Optionally, the ML_SCORE routine can be used to compute the quality of a model to ensure that predictions and explanations are reliable. See Section 3.9.6, “Scoring Models”.

Note

HeatWave ML shares resources with HeatWave. HeatWave analytics queries are given priority over HeatWave ML queries. Concurrent HeatWave analytics and HeatWave ML queries are not supported. A HeatWave ML query must wait for HeatWave analytics queries to finish, and vice versa.

Oracle AutoML

The HeatWave ML ML_TRAIN routine leverages Oracle AutoML technology to automate the process of training a machine learning model. Oracle AutoML replaces the laborious and time consuming tasks of the data analyst whose workflow is as follows:

  1. Selecting a model from a large number of viable candidate models.

  2. For each model, tuning hyperparameters.

  3. Selecting only predictive features to speed up the pipeline and reduce over-fitting.

  4. Ensuring the model performs well on unseen data (also called generalization).

Oracle AutoML automates this workflow, providing you with an optimal model given a time budget. The Oracle AutoML pipeline used by the HeatWave ML ML_TRAIN routine has these stages:

  • Data preprocessing

  • Algorithm selection

  • Adaptive data reduction

  • Hyperparameter optimization

  • Model and prediction explanations

Figure 3.1 Oracle AutoML Pipeline

Image showing the Oracle AutoML pipeline.

Oracle AutoML also produces high quality models very efficiently, which is achieved through a scalable design and intelligent choices that reduce trials at each stage in the pipeline.

  • Scalable design: The Oracle AutoML pipeline is able to exploit both HeatWave internode and intranode parallelism, which improves scalability and reduces runtime.

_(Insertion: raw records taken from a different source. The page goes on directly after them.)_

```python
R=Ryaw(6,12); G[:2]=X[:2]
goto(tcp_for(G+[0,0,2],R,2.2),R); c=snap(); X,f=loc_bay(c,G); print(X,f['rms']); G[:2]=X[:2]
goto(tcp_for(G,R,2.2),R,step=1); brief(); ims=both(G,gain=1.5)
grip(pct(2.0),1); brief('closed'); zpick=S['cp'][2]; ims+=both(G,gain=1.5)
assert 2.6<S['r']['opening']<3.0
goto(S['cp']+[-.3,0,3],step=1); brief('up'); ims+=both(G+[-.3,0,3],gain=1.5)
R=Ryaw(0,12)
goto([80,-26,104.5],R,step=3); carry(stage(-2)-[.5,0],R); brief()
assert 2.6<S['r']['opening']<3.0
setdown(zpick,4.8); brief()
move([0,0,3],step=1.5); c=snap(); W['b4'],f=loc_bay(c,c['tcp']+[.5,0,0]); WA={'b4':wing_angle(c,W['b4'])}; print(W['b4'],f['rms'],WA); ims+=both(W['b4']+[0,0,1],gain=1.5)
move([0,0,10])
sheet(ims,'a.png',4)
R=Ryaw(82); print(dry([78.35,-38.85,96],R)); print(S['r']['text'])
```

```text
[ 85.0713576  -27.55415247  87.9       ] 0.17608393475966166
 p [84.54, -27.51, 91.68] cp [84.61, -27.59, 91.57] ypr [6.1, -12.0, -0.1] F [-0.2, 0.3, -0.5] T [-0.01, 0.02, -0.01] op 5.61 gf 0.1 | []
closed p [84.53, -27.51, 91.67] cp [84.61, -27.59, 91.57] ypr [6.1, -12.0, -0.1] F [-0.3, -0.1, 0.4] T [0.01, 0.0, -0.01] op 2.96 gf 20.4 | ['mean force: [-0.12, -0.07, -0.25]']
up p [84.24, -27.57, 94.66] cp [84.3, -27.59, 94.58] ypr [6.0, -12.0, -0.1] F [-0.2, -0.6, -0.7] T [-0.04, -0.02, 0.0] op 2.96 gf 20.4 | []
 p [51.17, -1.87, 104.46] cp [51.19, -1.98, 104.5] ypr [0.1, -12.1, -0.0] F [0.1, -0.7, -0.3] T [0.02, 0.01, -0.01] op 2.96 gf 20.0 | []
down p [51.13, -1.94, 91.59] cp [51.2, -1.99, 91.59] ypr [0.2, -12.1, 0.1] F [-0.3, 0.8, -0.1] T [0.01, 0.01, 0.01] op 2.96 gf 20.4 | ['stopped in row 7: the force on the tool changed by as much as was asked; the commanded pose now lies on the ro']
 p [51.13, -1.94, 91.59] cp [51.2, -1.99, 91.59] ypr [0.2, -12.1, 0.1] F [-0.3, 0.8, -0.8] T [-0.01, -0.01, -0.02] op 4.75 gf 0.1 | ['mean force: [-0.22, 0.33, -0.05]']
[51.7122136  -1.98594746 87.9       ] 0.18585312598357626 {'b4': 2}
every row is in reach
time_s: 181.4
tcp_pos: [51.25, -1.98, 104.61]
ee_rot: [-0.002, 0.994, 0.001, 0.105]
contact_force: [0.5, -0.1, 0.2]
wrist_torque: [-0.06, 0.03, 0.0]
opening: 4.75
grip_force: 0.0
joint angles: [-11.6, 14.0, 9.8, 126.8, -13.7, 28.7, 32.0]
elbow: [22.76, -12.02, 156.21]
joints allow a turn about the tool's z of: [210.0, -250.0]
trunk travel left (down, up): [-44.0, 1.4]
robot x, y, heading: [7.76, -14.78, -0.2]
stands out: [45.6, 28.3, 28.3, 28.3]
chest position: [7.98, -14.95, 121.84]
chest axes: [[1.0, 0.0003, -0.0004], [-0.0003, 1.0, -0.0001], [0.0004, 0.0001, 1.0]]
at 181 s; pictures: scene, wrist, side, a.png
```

  • Intelligent choices reduce trials in each stage: Algorithms and parameters are chosen based on dataset characteristics, which ensures that the model is accurate and efficiently selected. This is achieved using meta-learning throughout the pipeline.

For additional information about Oracle AutoML, refer to Yakovlev, Anatoly, et al. "Oracle automl: a fast and predictive automl pipeline." Proceedings of the VLDB Endowment 13.12 (2020): 3166-3180.